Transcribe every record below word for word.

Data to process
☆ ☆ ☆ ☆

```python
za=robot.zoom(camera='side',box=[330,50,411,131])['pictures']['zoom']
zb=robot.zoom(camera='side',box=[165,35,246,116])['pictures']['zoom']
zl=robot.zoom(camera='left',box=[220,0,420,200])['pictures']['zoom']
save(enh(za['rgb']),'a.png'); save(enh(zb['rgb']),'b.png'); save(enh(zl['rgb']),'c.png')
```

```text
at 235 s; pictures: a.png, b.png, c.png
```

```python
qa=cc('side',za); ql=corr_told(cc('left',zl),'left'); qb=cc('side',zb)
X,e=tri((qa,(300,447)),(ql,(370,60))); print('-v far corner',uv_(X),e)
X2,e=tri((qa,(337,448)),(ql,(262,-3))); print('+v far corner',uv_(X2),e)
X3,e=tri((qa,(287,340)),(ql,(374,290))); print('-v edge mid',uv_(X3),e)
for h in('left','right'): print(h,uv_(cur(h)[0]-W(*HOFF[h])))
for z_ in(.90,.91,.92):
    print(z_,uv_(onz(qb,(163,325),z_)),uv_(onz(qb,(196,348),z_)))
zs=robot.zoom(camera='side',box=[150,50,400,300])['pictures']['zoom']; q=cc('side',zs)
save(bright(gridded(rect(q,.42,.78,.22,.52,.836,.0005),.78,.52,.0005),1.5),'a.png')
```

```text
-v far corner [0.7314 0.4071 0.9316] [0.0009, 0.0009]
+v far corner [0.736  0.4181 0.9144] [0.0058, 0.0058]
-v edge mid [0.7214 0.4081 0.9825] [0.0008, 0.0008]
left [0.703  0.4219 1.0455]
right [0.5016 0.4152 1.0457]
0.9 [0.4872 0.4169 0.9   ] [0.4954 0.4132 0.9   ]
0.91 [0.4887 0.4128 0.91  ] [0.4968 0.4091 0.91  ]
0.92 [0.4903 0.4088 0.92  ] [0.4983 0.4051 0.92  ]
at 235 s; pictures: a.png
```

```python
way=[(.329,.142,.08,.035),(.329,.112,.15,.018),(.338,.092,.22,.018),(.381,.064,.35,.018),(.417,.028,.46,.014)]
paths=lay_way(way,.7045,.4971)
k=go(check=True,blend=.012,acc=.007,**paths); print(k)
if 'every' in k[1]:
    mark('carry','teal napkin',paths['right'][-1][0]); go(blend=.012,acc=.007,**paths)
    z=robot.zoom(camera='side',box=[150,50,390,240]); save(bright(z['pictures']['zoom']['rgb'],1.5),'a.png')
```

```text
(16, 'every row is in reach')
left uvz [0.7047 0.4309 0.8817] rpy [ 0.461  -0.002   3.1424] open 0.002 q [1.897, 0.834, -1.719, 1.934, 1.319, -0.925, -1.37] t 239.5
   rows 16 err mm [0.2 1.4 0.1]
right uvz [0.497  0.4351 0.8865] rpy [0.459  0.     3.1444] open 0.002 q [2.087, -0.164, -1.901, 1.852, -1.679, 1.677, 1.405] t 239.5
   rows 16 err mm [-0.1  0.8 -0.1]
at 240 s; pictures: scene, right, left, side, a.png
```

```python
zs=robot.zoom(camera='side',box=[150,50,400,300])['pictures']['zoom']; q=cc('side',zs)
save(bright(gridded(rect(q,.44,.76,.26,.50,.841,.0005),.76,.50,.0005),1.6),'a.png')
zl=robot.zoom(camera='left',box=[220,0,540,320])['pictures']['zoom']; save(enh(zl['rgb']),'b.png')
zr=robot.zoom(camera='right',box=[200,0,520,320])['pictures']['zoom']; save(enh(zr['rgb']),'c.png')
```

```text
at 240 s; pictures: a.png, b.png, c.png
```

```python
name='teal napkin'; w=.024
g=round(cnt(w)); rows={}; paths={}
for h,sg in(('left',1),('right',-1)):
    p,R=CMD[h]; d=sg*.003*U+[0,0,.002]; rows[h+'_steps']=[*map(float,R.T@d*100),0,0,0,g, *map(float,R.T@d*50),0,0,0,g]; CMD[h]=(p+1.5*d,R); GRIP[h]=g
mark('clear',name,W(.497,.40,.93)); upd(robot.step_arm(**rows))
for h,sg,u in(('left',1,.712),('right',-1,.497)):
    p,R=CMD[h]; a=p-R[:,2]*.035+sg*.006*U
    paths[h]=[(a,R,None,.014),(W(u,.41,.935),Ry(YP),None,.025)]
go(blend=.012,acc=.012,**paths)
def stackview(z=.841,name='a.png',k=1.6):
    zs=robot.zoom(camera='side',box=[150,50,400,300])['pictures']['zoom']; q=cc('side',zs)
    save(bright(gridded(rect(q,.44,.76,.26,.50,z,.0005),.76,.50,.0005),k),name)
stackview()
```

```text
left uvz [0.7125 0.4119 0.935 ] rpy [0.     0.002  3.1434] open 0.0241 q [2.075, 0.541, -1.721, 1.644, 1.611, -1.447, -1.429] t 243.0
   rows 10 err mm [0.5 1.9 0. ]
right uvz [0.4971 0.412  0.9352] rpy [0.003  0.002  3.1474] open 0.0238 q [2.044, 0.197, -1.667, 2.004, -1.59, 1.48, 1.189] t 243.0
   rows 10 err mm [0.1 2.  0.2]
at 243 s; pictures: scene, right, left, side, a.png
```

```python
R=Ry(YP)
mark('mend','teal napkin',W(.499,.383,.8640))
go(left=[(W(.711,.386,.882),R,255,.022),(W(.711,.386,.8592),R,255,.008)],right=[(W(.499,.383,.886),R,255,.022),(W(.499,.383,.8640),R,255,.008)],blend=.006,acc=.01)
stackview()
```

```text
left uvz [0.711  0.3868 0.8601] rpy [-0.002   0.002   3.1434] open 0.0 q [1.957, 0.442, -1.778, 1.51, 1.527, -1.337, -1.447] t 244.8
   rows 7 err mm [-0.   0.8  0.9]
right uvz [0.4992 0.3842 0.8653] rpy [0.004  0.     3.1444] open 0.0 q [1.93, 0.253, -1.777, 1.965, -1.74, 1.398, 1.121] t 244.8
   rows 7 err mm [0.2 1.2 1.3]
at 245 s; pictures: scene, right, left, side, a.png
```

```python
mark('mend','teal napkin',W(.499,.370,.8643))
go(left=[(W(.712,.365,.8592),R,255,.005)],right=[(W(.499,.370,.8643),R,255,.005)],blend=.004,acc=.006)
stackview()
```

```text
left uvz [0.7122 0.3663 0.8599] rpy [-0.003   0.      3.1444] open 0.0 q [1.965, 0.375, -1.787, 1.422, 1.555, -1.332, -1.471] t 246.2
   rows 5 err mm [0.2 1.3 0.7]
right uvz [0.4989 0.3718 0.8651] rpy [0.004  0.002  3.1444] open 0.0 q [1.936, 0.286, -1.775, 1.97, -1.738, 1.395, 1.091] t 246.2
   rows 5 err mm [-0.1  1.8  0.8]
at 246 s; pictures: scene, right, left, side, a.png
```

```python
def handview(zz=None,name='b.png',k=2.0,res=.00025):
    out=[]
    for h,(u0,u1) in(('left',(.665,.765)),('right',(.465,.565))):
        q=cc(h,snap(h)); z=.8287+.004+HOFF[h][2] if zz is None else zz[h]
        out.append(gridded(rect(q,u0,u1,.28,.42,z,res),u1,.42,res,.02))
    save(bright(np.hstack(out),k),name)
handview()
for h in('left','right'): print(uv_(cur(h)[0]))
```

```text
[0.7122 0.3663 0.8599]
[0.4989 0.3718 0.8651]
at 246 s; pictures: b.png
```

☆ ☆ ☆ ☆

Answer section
```python
za=robot.zoom(camera='side',box=[330,50,411,131])['pictures']['zoom']
zb=robot.zoom(camera='side',box=[165,35,246,116])['pictures']['zoom']
zl=robot.zoom(camera='left',box=[220,0,420,200])['pictures']['zoom']
save(enh(za['rgb']),'a.png'); save(enh(zb['rgb']),'b.png'); save(enh(zl['rgb']),'c.png')
```

```text
at 235 s; pictures: a.png, b.png, c.png
```

```python
qa=cc('side',za); ql=corr_told(cc('left',zl),'left'); qb=cc('side',zb)
X,e=tri((qa,(300,447)),(ql,(370,60))); print('-v far corner',uv_(X),e)
X2,e=tri((qa,(337,448)),(ql,(262,-3))); print('+v far corner',uv_(X2),e)
X3,e=tri((qa,(287,340)),(ql,(374,290))); print('-v edge mid',uv_(X3),e)
for h in('left','right'): print(h,uv_(cur(h)[0]-W(*HOFF[h])))
for z_ in(.90,.91,.92):
    print(z_,uv_(onz(qb,(163,325),z_)),uv_(onz(qb,(196,348),z_)))
zs=robot.zoom(camera='side',box=[150,50,400,300])['pictures']['zoom']; q=cc('side',zs)
save(bright(gridded(rect(q,.42,.78,.22,.52,.836,.0005),.78,.52,.0005),1.5),'a.png')
```

```text
-v far corner [0.7314 0.4071 0.9316] [0.0009, 0.0009]
+v far corner [0.736  0.4181 0.9144] [0.0058, 0.0058]
-v edge mid [0.7214 0.4081 0.9825] [0.0008, 0.0008]
left [0.703  0.4219 1.0455]
right [0.5016 0.4152 1.0457]
0.9 [0.4872 0.4169 0.9   ] [0.4954 0.4132 0.9   ]
0.91 [0.4887 0.4128 0.91  ] [0.4968 0.4091 0.91  ]
0.92 [0.4903 0.4088 0.92  ] [0.4983 0.4051 0.92  ]
at 235 s; pictures: a.png
```

```python
way=[(.329,.142,.08,.035),(.329,.112,.15,.018),(.338,.092,.22,.018),(.381,.064,.35,.018),(.417,.028,.46,.014)]
paths=lay_way(way,.7045,.4971)
k=go(check=True,blend=.012,acc=.007,**paths); print(k)
if 'every' in k[1]:
    mark('carry','teal napkin',paths['right'][-1][0]); go(blend=.012,acc=.007,**paths)
    z=robot.zoom(camera='side',box=[150,50,390,240]); save(bright(z['pictures']['zoom']['rgb'],1.5),'a.png')
```

```text
(16, 'every row is in reach')
left uvz [0.7047 0.4309 0.8817] rpy [ 0.461  -0.002   3.1424] open 0.002 q [1.897, 0.834, -1.719, 1.934, 1.319, -0.925, -1.37] t 239.5
   rows 16 err mm [0.2 1.4 0.1]
right uvz [0.497  0.4351 0.8865] rpy [0.459  0.     3.1444] open 0.002 q [2.087, -0.164, -1.901, 1.852, -1.679, 1.677, 1.405] t 239.5
   rows 16 err mm [-0.1  0.8 -0.1]
at 240 s; pictures: scene, right, left, side, a.png
```

```python
zs=robot.zoom(camera='side',box=[150,50,400,300])['pictures']['zoom']; q=cc('side',zs)
save(bright(gridded(rect(q,.44,.76,.26,.50,.841,.0005),.76,.50,.0005),1.6),'a.png')
zl=robot.zoom(camera='left',box=[220,0,540,320])['pictures']['zoom']; save(enh(zl['rgb']),'b.png')
zr=robot.zoom(camera='right',box=[200,0,520,320])['pictures']['zoom']; save(enh(zr['rgb']),'c.png')
```

```text
at 240 s; pictures: a.png, b.png, c.png
```

```python
name='teal napkin'; w=.024
g=round(cnt(w)); rows={}; paths={}
for h,sg in(('left',1),('right',-1)):
    p,R=CMD[h]; d=sg*.003*U+[0,0,.002]; rows[h+'_steps']=[*map(float,R.T@d*100),0,0,0,g, *map(float,R.T@d*50),0,0,0,g]; CMD[h]=(p+1.5*d,R); GRIP[h]=g
mark('clear',name,W(.497,.40,.93)); upd(robot.step_arm(**rows))
for h,sg,u in(('left',1,.712),('right',-1,.497)):
    p,R=CMD[h]; a=p-R[:,2]*.035+sg*.006*U
    paths[h]=[(a,R,None,.014),(W(u,.41,.935),Ry(YP),None,.025)]
go(blend=.012,acc=.012,**paths)
def stackview(z=.841,name='a.png',k=1.6):
    zs=robot.zoom(camera='side',box=[150,50,400,300])['pictures']['zoom']; q=cc('side',zs)
    save(bright(gridded(rect(q,.44,.76,.26,.50,z,.0005),.76,.50,.0005),k),name)
stackview()
```

```text
left uvz [0.7125 0.4119 0.935 ] rpy [0.     0.002  3.1434] open 0.0241 q [2.075, 0.541, -1.721, 1.644, 1.611, -1.447, -1.429] t 243.0
   rows 10 err mm [0.5 1.9 0. ]
right uvz [0.4971 0.412  0.9352] rpy [0.003  0.002  3.1474] open 0.0238 q [2.044, 0.197, -1.667, 2.004, -1.59, 1.48, 1.189] t 243.0
   rows 10 err mm [0.1 2.  0.2]
at 243 s; pictures: scene, right, left, side, a.png
```

```python
R=Ry(YP)
mark('mend','teal napkin',W(.499,.383,.8640))
go(left=[(W(.711,.386,.882),R,255,.022),(W(.711,.386,.8592),R,255,.008)],right=[(W(.499,.383,.886),R,255,.022),(W(.499,.383,.8640),R,255,.008)],blend=.006,acc=.01)
stackview()
```

```text
left uvz [0.711  0.3868 0.8601] rpy [-0.002   0.002   3.1434] open 0.0 q [1.957, 0.442, -1.778, 1.51, 1.527, -1.337, -1.447] t 244.8
   rows 7 err mm [-0.   0.8  0.9]
right uvz [0.4992 0.3842 0.8653] rpy [0.004  0.     3.1444] open 0.0 q [1.93, 0.253, -1.777, 1.965, -1.74, 1.398, 1.121] t 244.8
   rows 7 err mm [0.2 1.2 1.3]
at 245 s; pictures: scene, right, left, side, a.png
```

```python
mark('mend','teal napkin',W(.499,.370,.8643))
go(left=[(W(.712,.365,.8592),R,255,.005)],right=[(W(.499,.370,.8643),R,255,.005)],blend=.004,acc=.006)
stackview()
```

```text
left uvz [0.7122 0.3663 0.8599] rpy [-0.003   0.      3.1444] open 0.0 q [1.965, 0.375, -1.787, 1.422, 1.555, -1.332, -1.471] t 246.2
   rows 5 err mm [0.2 1.3 0.7]
right uvz [0.4989 0.3718 0.8651] rpy [0.004  0.002  3.1444] open 0.0 q [1.936, 0.286, -1.775, 1.97, -1.738, 1.395, 1.091] t 246.2
   rows 5 err mm [-0.1  1.8  0.8]
at 246 s; pictures: scene, right, left, side, a.png
```

```python
def handview(zz=None,name='b.png',k=2.0,res=.00025):
    out=[]
    for h,(u0,u1) in(('left',(.665,.765)),('right',(.465,.565))):
        q=cc(h,snap(h)); z=.8287+.004+HOFF[h][2] if zz is None else zz[h]
        out.append(gridded(rect(q,u0,u1,.28,.42,z,res),u1,.42,res,.02))
    save(bright(np.hstack(out),k),name)
handview()
for h in('left','right'): print(uv_(cur(h)[0]))
```

```text
[0.7122 0.3663 0.8599]
[0.4989 0.3718 0.8651]
at 246 s; pictures: b.png
```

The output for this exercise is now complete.